By Jenina P. Ibañez, Reporter

THE Trade department is making a renewed push for the passage of bills that would further open up the economy to foreign direct investments (FDI), after Philippine rules on such were again deemed among the most restrictive in the world.

The Philippines ranked fourth out of 84 economies on the FDI Regulatory Restrictiveness Index compiled by the Organization for Economic Cooperation and Development (OECD), based on 2019 data.

On a scale of 0 (open) to 1 (closed), the Philippines scored 0.374 on the index, with the biggest restriction being the Constitution’s 40% limit on foreign ownership in key industries such as telecommunications, media, real estate, agriculture, and utilities.

Ramon M. Lopez, Trade secretary and chairman of the Board of the Investments, said in a mobile message on Friday that the Philippines’ dismal ranking is the reason behind the urgent need for more reforms such as amendments to the Retail Trade Liberalization Act (RTLA) and the Public Service Act (PSA).

Changes to the RTLA include reducing the required minimum paid-up capital for foreign companies that seek to enter the Philippine retail sector, while amendments to the PSA would lift foreign ownership restrictions in certain sectors.

Mr. Lopez said the country also should work to improve the ease of doing business. He also backed the Corporate Recovery and Tax Incentives for Enterprises Act (CREATE), which would immediately cut corporate income tax to 25%.

Foreign business chambers have been pushing for the passage of these bills as part of overall economic reforms.

“If the Senate can finish these this year, the Philippines will move up a few dozen places. It also will attract tens of billions of US dollars in new investment leading to greater competition and better services for consumers,” American Chamber of Commerce of the Philippines Senior Advisor John Forbes said in a mobile message on Friday.

The House of Representatives has already approved amendments to the PSA and the RTLA, while counterpart bills are pending before the Senate.

“We will try to prioritize all economic related legislation,” Senate President Vicente C. Sotto III said in a mobile message on Monday.

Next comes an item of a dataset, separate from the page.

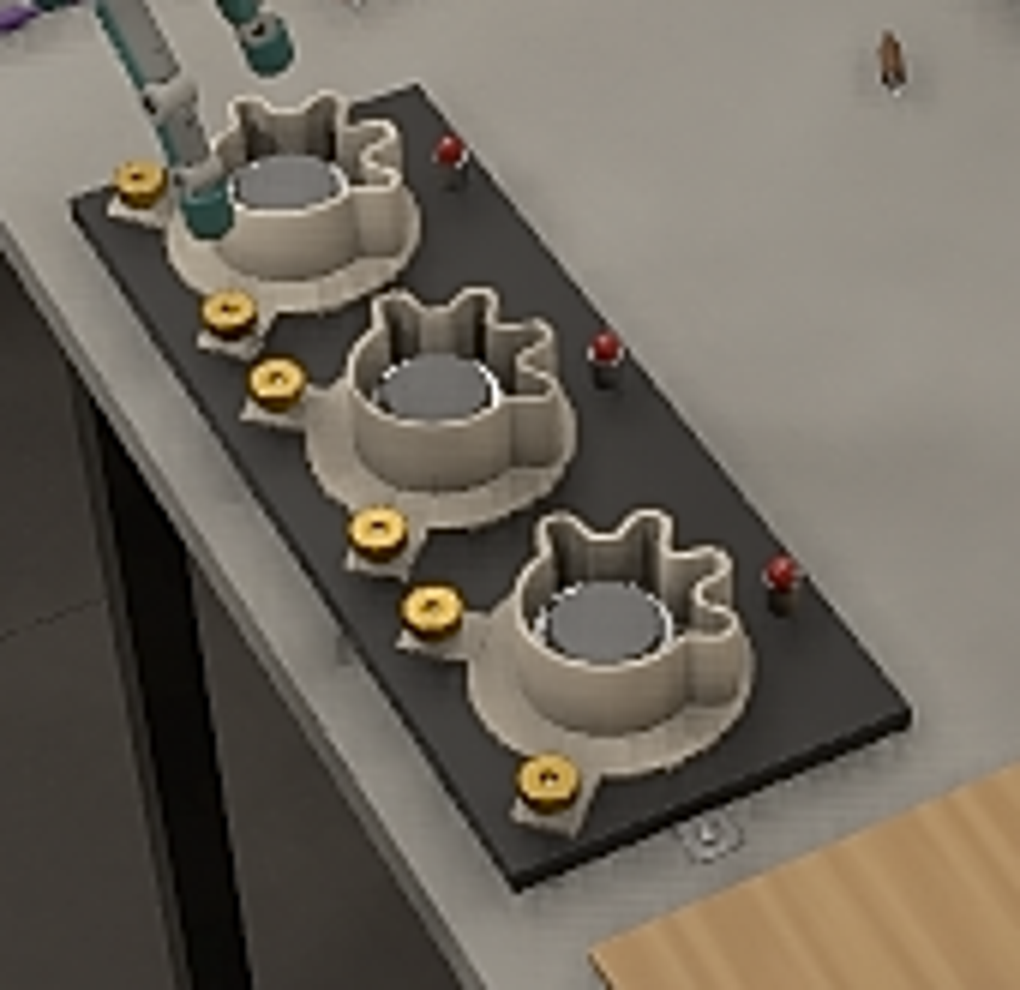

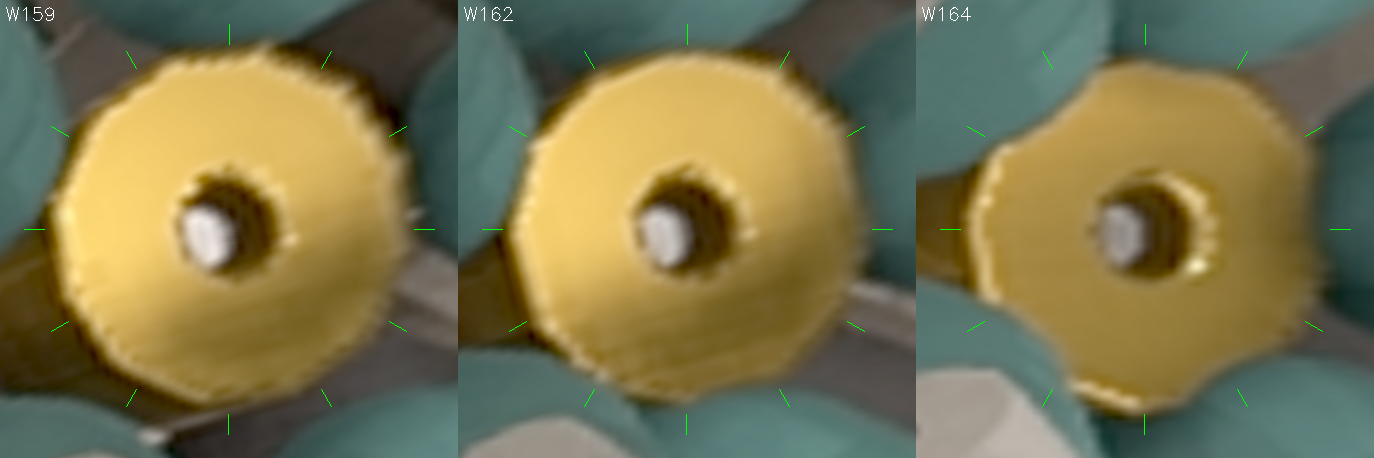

Senate Public Services Committee Chairperson Grace S. Poe-Llamanzares last month said amendments to PSA will be tackled “hopefully this year,” taking a backseat to the pandemic response bills.

However, local retailers are opposing the measure amending the RTLA, particularly the provision that would significantly lower foreign entrants’ minimum investment from the current $2.5 million.

House Bill No. 59, which was passed on third reading in March, reduced the required minimum paid-up capital for foreign retail investors to $200,000 (around P10 million).

“Low minimum investment will only destroy our micro-, small-, and medium-sized enterprises (MSMEs),” Philippine Retailers Association Vice-Chairman Roberto S. Claudio said in an e-mail on Friday.

Due to the pandemic, Mr. Claudio noted major global retailers are downsizing and few foreign retailers will venture into the Philippines even if the threshold is reduced.

“We will only subject our Filipino MSME retailers to unfair competition. Also, this will negate our program of ‘BUY LOKAL’ initiative launched to help our local industries to recover from the negative economic effects of this pandemic,” he said, adding that the group is looking into compromise positions with the government.

MSMEs make up 99.5% of the total business establishments operating in the country, based on 2018 government statistics. The businesses account for 63% of the country’s total employment.

However, Senator Aquilino L. Pimentel, who chairs the Senate Committee on Trade, Commerce and Entrepreneurship currently tackling the RTLA, said they are making sure local retailers will be protected despite the lower capitalization requirement for foreign retailers.

Under the Senate version, Mr. Pimentel said the proposed capitalization requirement is $300,000, which would be just below P15 million.

“The Magna Carta for MSMEs defines small businesses as those with capitalization of P3 million to P15 million. So we set the new foreign capitalization requirement just above the maximum capitalization for small businesses to make sure they will not be subject to unfair competition from foreign retailers,” he said in a mobile message on Monday.

“A per store requirement of $150,000 will also be imposed to make sure that foreign retailers will not circumvent the law and open stores that will compete with micro enterprises,” he added.

Meanwhile, House Committee on Economic Affairs Chair and AAMBIS-OWA Rep. Sharon S. Garin also pushed for amendments to the Foreign Investment Act to allow more foreigners to practice their professions and set up small businesses in the country.

In a mobile message, Ms. Garin said the measure, along with the PSA and RTLA amendments, would help ensure the country’s economic recovery after the pandemic.